The act provides direct subsidies plus tax incentives for the expansion of chipmaking facilities in the U.S.—subsidies that both American and foreign companies can access, subject to restrictions on expanding production to China.
That shifts the ground for lawyers with clients in Asia who “will have to make a business decision whether to accept the conditions attached to U.S. subsidies and perhaps forgo expansion abroad,” Sykes says. “Lawyers need to make sure clients are informed of the rules so that sound business decisions can be made.”
One potential side effect of the act includes amped-up patent litigation as the shift to manufacturing microchips domestically makes them further subject to U.S. intellectual property law.
Bijal Vakil, the global co-head of technology at Allen & Overy, forecasts more courtroom action. “We will definitely see an increase in overall patent battles involving chips because all chips made in the U.S., even for export, will be subject to U.S. damages awards,” he says.
That could increase legal costs and decrease profits, but the act’s net effect is likely to be positive because of the incentives it delivers.
“We’ll get our money’s worth as a nation because it will spawn industry growth,” Vakil says.
The Eastern front
The act is a major new battleground in what historian Chris Miller terms the “chip war,” the title of his 2022 book that identifies data as the new oil and processing power as the essential drilling equipment for its access. The fabs, or fabrication facilities, that make the chips are the new refineries.
“The act will have an impact, but the reality is that the chip industry is so dominated by China and South Korea and Taiwan that it won’t make us self-sufficient by any means,” Miller says. He notes that semiconductor giant Taiwan Semiconductor Manufacturing Co., a major Apple Inc. supplier and the world’s largest contract chipmaker, is building a $12 billion plant in Arizona. Even so, “most capacity will remain in Asia.” For lawyers, he predicts “there will be more work on the export control front.”
The fine print of the act is just one of the foreign relations nuances that lawyers will have to master as the U.S. confronts China’s market might and strategic power plays.
Major law firms are scrambling to notify clients that things are getting complicated.
“The U.S. has also recently imposed significant export controls on China relating to advanced semiconductor technology and supercomputers. These rules are extremely complex and carry heavy penalties for violations. So all lawyers dealing in this sector and China need to be very cautious,” says Judith Alison Lee, a co-chair of Gibson, Dunn & Crutcher’s international trade practice group.
The client alert Lee helped draft in October runs 12 pages of technical interpretation and analysis of changes to the Export Administration Regulations by the Commerce Department’s Bureau of Industry and Security. They “will create an effective embargo against providing to China the technology, software, manufacturing equipment and commodities that are used to make certain advanced computing integrated circuits and supercomputers,” the alert says.
At Arnold & Porter, experts on legislative policy and international trade are looking ahead at the advice clients will need to negotiate the new offshore tech maze. One trend they say clients should watch is the move to shift manufacturing to countries with shared values.
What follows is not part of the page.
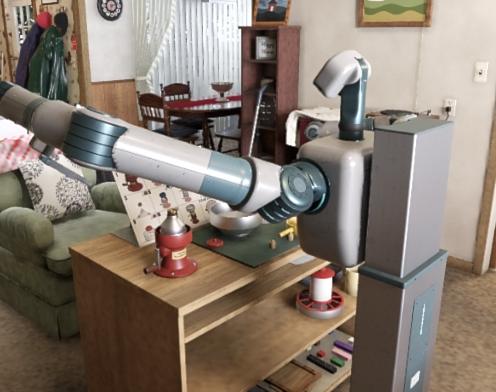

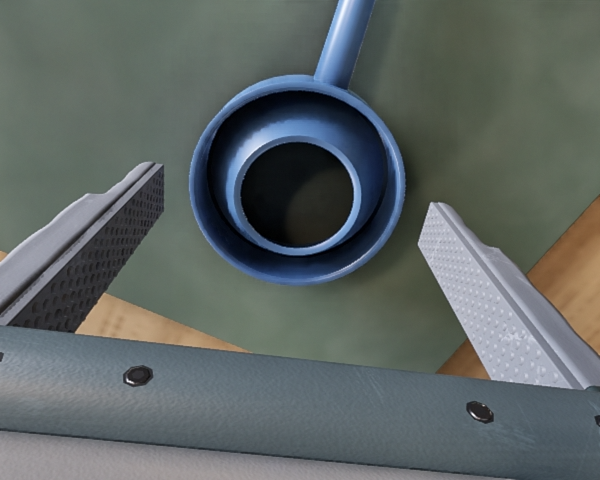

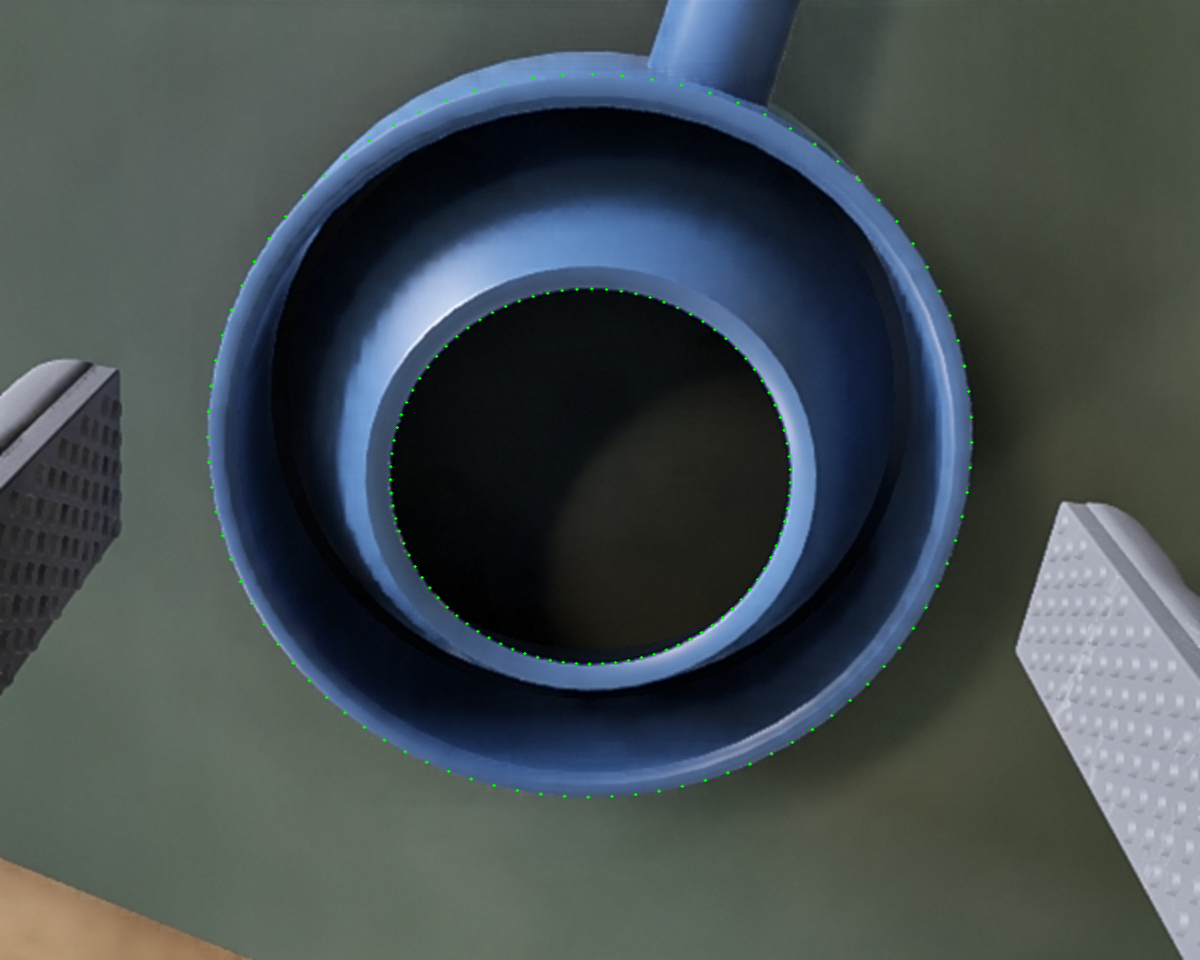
“Pay attention to the administration’s rhetoric on friendshoring,” which is the practice of locating supply chain waypoints in countries unlikely to experience political disruption, because of the need to balance the CHIPS Act incentives with increased supply chain security goals involving allies and partners, advises Marne Marotta, a managing director and former U.S. Senate staff adviser on commerce and trade issues.
The impact of legal advice on CHIPS Act issues can be hard to evaluate because of its novelty.
“This is the first time that I’m aware of that the federal government has conditioned an incentive program on recipients agreeing not to do something in another country,” Marotta says. If it succeeds in discouraging semiconductor manufacturing in China, “internationally, I could see other countries adopting incentive programs with similar restrictions, which would drastically alter the semiconductor supply chain.”
This story was originally published in the April-May 2023 issue of the ABA Journal under the headline: “Playing Their CHIPS: The CHIPS Act could complicate things for lawyers with clients in China or Taiwan.”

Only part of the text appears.